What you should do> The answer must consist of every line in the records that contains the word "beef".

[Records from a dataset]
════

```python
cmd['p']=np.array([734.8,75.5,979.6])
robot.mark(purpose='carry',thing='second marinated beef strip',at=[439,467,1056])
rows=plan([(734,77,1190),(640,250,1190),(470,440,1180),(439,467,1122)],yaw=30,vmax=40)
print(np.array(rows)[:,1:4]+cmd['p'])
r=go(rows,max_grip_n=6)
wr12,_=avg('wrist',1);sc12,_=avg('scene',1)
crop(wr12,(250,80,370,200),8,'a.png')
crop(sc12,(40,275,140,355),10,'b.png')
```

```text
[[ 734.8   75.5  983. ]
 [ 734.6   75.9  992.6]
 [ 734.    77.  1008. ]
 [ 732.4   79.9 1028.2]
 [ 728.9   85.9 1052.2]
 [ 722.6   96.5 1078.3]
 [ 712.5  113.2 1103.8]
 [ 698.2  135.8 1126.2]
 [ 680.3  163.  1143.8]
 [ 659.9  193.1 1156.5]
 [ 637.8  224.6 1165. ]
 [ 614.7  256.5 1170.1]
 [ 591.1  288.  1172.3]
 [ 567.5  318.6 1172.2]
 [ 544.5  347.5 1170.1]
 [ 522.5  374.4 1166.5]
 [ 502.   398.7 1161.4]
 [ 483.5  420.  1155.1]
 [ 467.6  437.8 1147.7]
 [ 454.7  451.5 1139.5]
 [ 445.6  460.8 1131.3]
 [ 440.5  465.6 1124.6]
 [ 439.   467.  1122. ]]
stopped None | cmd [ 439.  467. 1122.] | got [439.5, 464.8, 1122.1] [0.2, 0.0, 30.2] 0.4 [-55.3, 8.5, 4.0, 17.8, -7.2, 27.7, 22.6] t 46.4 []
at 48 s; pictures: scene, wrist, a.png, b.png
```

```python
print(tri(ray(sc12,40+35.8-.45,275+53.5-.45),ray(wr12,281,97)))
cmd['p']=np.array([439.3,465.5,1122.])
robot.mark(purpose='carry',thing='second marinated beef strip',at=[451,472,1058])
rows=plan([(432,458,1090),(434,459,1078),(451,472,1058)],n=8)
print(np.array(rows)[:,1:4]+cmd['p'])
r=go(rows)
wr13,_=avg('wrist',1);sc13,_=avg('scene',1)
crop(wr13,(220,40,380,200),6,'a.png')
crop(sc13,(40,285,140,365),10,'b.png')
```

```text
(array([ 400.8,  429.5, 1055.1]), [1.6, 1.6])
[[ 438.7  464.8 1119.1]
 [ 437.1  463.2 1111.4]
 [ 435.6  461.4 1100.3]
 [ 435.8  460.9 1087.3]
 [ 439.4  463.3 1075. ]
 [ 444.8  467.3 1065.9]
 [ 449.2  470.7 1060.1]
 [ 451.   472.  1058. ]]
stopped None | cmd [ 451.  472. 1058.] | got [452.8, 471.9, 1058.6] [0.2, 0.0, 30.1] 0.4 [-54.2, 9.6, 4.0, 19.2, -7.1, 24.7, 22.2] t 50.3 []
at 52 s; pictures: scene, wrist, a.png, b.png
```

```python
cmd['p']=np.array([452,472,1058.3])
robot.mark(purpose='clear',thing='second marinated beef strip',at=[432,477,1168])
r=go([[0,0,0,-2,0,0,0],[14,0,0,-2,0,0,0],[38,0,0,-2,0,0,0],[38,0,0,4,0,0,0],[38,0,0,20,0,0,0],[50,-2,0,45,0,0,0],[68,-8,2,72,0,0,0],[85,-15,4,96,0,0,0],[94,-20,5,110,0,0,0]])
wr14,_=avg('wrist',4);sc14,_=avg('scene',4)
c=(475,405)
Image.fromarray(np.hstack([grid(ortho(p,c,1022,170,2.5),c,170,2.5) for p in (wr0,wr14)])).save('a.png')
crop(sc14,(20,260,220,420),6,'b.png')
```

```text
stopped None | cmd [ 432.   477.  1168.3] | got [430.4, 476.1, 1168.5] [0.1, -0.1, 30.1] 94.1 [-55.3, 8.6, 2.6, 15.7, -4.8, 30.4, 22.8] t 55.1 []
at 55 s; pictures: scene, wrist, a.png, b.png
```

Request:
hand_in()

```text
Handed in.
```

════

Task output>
robot.mark(purpose='carry',thing='second marinated beef strip',at=[439,467,1056])
robot.mark(purpose='carry',thing='second marinated beef strip',at=[451,472,1058])
robot.mark(purpose='clear',thing='second marinated beef strip',at=[432,477,1168])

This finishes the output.